Версты любви - Анатолий Ананьев
Шрифт:
Интервал:
Закладка:
«Погоди, Алексей, не раскаляйся, дров наломать легче легкого. Степан Филимонович не тот человек, которого можно вот так просто обвинить в чем-то. А-а, — заметно сморщившись, добавил он, — говорил же я тебе, не ввязывайся... А что, если хлеб все-таки колхозный, а ты вот так, а? Все может быть, и давай обмозгуем как следует, что к чему».
«Что мозговать, сходить к председателю, и все».
«Без спешки, только без спешки».
В это время вошла Дарья и сказала:
«Самовар на столе, Федя, приглашай гостя».

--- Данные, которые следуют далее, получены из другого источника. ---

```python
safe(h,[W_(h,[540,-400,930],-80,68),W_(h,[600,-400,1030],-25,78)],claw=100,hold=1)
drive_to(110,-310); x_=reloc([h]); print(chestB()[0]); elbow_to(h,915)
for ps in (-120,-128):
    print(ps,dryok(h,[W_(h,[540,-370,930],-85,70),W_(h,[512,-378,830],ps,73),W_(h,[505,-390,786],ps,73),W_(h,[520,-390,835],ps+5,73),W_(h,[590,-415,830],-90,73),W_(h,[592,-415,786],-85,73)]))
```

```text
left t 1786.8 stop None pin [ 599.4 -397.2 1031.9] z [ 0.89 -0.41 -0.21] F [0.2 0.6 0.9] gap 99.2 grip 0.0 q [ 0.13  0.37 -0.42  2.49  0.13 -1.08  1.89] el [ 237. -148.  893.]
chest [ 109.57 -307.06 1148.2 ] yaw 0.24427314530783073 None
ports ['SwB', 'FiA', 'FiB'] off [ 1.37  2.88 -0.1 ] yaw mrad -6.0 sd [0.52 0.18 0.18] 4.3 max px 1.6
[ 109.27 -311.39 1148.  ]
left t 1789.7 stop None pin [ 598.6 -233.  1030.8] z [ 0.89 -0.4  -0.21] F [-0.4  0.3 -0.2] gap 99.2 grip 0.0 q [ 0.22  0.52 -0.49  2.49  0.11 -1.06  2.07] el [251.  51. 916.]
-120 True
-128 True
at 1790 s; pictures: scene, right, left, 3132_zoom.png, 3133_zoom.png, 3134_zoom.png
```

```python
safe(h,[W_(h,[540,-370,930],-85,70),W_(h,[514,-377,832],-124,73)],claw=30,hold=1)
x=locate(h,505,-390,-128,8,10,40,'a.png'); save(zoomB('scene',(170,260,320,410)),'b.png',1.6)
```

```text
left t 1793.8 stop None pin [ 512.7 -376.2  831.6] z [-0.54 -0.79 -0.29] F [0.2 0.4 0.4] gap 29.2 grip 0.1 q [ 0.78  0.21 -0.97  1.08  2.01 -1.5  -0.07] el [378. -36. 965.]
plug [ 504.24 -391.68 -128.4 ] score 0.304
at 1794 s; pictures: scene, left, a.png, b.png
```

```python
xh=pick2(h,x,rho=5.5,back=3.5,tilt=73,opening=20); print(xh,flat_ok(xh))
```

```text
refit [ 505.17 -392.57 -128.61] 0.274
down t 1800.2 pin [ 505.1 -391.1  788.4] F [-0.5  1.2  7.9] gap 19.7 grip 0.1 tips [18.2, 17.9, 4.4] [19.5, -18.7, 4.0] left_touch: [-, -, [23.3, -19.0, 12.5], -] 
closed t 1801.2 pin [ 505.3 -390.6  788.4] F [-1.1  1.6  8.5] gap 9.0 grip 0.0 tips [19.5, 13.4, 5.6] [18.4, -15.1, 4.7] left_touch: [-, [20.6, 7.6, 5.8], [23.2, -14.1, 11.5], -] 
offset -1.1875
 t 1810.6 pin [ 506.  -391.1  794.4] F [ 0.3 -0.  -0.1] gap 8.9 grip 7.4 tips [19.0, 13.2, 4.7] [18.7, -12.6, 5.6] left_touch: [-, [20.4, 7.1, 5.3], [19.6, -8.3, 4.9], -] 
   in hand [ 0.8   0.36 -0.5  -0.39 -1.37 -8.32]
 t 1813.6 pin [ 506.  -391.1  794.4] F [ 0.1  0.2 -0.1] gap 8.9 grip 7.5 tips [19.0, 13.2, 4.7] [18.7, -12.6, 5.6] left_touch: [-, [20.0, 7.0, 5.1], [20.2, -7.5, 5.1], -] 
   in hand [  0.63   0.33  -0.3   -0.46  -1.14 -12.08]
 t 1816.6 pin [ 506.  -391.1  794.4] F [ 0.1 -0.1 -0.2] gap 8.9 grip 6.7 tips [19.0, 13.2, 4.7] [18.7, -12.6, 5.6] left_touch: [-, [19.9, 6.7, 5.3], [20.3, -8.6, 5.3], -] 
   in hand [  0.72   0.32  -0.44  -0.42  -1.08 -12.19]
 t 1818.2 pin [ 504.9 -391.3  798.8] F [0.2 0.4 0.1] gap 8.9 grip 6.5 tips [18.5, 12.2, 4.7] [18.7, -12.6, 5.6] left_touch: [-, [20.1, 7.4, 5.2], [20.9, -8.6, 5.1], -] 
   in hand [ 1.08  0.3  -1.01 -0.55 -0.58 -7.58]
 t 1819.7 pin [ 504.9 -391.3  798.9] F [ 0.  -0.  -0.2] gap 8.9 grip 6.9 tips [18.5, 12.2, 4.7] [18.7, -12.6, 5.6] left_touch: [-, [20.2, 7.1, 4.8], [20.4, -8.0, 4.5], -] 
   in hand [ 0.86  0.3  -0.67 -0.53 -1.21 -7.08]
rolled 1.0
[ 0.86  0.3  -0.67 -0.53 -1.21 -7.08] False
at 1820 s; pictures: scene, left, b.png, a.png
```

«Прошу», — проговорил Федор Федорович, вставая, и через минуту мы уже сидели за кухонным столом, и Дарья разливала в стаканы чай. Она не слышала, о чем мы только что разговаривали, и ничего не знала, но женским чутьем своим сразу уловила, что не только я, но и муж ее тоже чем-то обеспокоен, и потому, помалкивая пока, настороженно посматривала на него.
Но молчание для нее (да и для всех нас) было тягостным, и она не выдержала и спросила:
«Что случилось, Федя?»
«Ничего, собственно».
«Вы что-то скрываете от меня?»
«Да вот полюбуйся на этого молодого человека, на нашу смену и надежду, — неохотно, с заметной досадою искривляя уголки губ, проговорил Федор Федорович. — Сколько предупреждал, сколько советовал, так нет, связался-таки с Моштаковым».
«Со старшим? — переспросила Дарья, и хотя из того, что сказал Федор Федорович, совершенно нельзя было понять, что же все-таки произошло между мной и старым Моштаковым, но для нее уже достаточно было того, что связался, и она тут же, спеша высказать свое мнение, искренне и назидательно произнесла, глядя на меня: — Да разве можно с ними связываться, Алексей, они раздавят вас, они здесь все заодно, мы-то уж знаем, насмотрелись».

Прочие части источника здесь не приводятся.